Le tribunal a cependant suivi les réquisitions : six mois de prison ferme, sans mandat de dépôt. Me Julien Marco a aussitôt annoncé qu’il allait faire appel.
1) Ce Mourenxois avait rejoint le Maroc où il s’était radicalisé et a rejoint Daesh en Syrie, où il a été tué en juin 2014.
> Les difficultés des gendarmes à Mourenx
Lors de l’audience, le procureur Jeanne François a abordé le quotidien des gendarmes de Mourenx. Ils habitent au coeur de la ville nouvelle, dans les immeubles de la cité, subissent des pressions, avec parfois des dégradations. Certains outrages commis envers les forces de l’ordre ont déjà conduit leurs auteurs devant le tribunal correctionnel...

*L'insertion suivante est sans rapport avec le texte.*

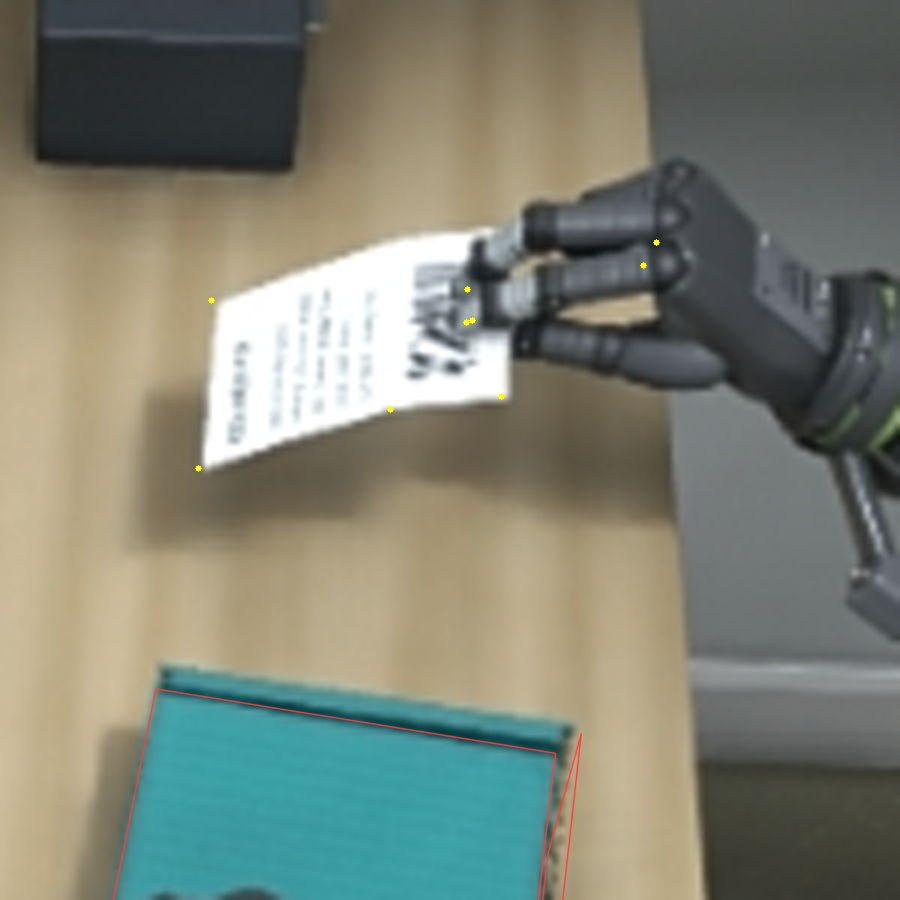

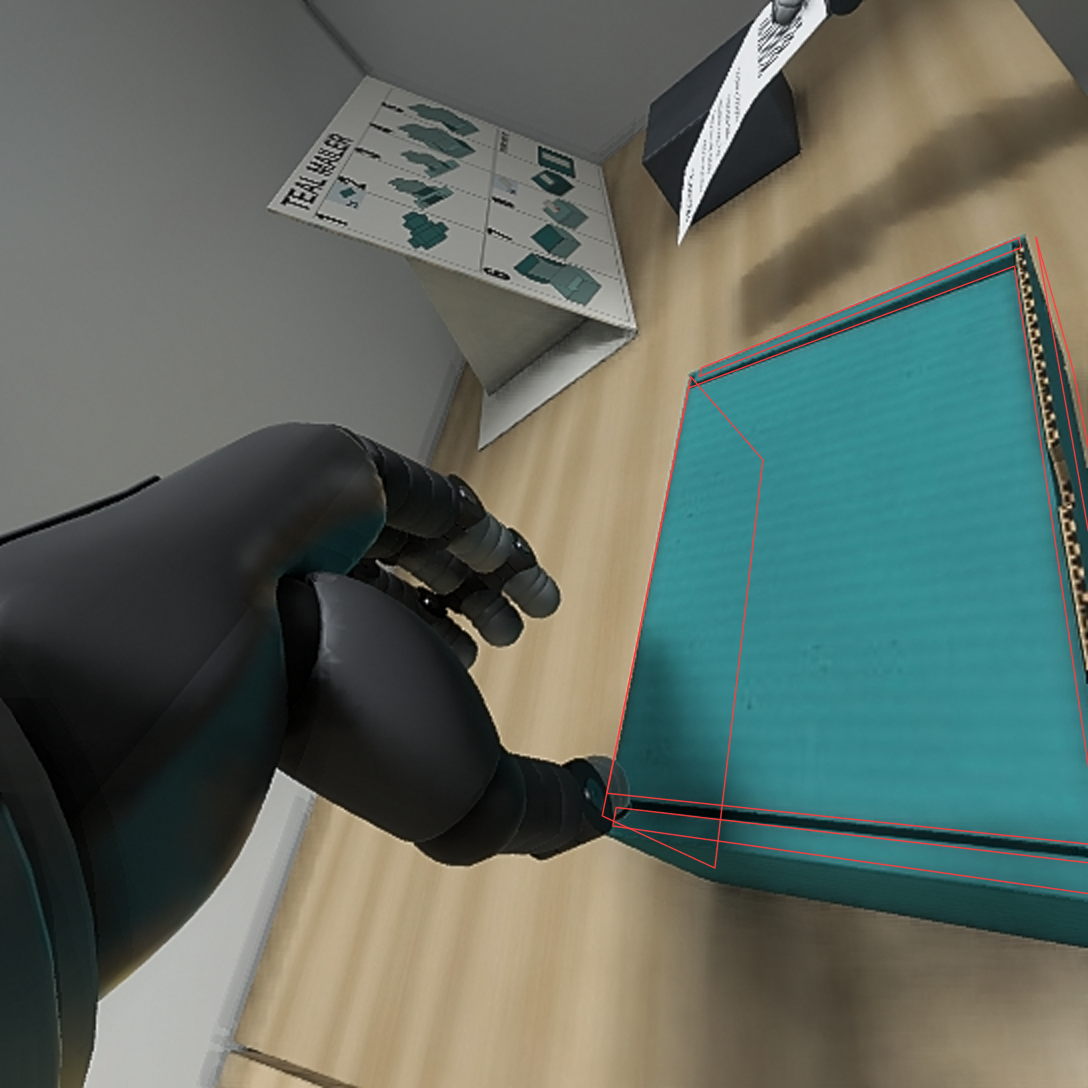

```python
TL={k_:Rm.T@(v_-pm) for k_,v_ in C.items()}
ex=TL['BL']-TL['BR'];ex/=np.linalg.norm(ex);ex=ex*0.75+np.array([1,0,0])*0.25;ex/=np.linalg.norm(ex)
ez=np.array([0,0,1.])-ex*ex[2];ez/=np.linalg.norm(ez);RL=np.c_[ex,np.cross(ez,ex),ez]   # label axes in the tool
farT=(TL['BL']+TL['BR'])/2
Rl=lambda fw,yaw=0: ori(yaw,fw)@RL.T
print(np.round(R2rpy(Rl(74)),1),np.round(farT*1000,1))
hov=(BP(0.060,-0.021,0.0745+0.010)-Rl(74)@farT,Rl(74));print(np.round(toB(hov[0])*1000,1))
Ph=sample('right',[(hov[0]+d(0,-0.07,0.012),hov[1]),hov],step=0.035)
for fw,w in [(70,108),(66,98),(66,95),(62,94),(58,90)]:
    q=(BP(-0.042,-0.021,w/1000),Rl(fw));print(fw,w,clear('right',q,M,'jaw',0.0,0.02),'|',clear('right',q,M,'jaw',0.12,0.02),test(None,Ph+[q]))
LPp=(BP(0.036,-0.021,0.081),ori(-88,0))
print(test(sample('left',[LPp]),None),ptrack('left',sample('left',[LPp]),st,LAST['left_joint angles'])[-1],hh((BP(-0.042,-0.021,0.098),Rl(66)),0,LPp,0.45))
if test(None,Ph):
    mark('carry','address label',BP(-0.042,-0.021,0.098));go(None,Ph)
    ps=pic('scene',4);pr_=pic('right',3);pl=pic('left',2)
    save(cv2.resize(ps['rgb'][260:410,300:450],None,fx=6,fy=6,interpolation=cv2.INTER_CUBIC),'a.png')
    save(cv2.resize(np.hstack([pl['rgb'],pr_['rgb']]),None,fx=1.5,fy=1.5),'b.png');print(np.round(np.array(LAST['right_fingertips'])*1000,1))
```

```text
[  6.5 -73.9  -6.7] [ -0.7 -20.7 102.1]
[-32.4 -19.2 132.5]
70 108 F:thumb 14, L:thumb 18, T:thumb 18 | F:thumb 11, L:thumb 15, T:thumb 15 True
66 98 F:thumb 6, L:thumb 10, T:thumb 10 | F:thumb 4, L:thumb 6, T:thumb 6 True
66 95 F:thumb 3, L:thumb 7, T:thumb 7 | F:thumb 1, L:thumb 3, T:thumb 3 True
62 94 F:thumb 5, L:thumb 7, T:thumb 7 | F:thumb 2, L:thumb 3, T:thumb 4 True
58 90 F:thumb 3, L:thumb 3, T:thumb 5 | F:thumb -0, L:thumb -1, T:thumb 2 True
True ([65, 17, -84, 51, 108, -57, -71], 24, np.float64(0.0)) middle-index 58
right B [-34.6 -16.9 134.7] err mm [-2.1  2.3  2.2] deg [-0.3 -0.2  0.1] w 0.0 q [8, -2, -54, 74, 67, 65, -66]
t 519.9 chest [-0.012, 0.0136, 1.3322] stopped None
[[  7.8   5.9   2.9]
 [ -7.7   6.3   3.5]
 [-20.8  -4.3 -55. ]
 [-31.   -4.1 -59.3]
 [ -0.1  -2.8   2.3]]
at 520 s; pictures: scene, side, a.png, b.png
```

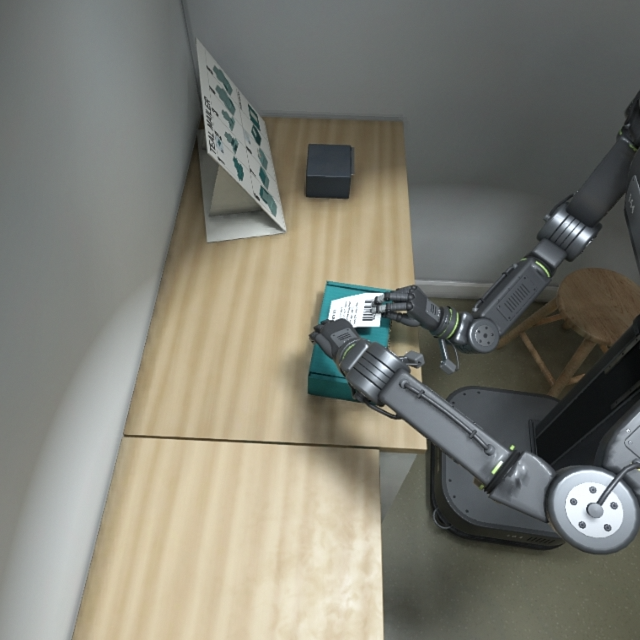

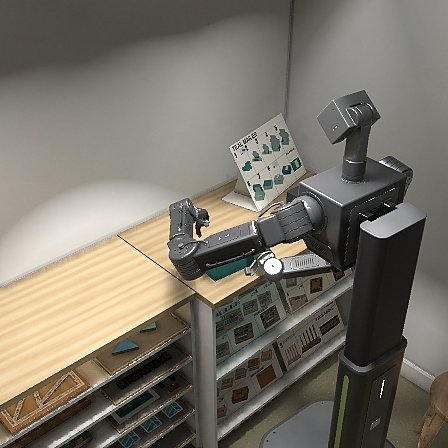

"C’est également très compliqué la nuit, quand ils se retrouvent en infériorité numérique", a noté Jeanne François. Ce qui s’est passé le 4 octobre dernier, un peu avant minuit, en témoigne… : quand un groupe est arrivé vers eux et que l’un de ses membres a menacé les deux gendarmes, ceux-ci ont fait demi-tour et n’ont pas affronté les jeunes présents. Ils ont ensuite dressé un procès-verbal de l’altercation, et le procureur a saisi la brigade de recherches d’Orthez pour mener l’enquête qui a abouti au procès d’hier (voir ci-dessus).
La création d’une caserne de gendarmerie est très attendue. Ce projet porté (et financé) par la ville et conduit par la Société d’équipement des Pays de l’Adour (Sepa), avance. Trois architectes ont été retenus et vont présenter leur travail en janvier. Le bâtiment sera construit sur un terrain près de la salle Louis-Blazy, sur un site libéré après la réalisation du centre de loisirs. Le maire Patrice Laurent compte bien couper le ruban inaugural avant 2020.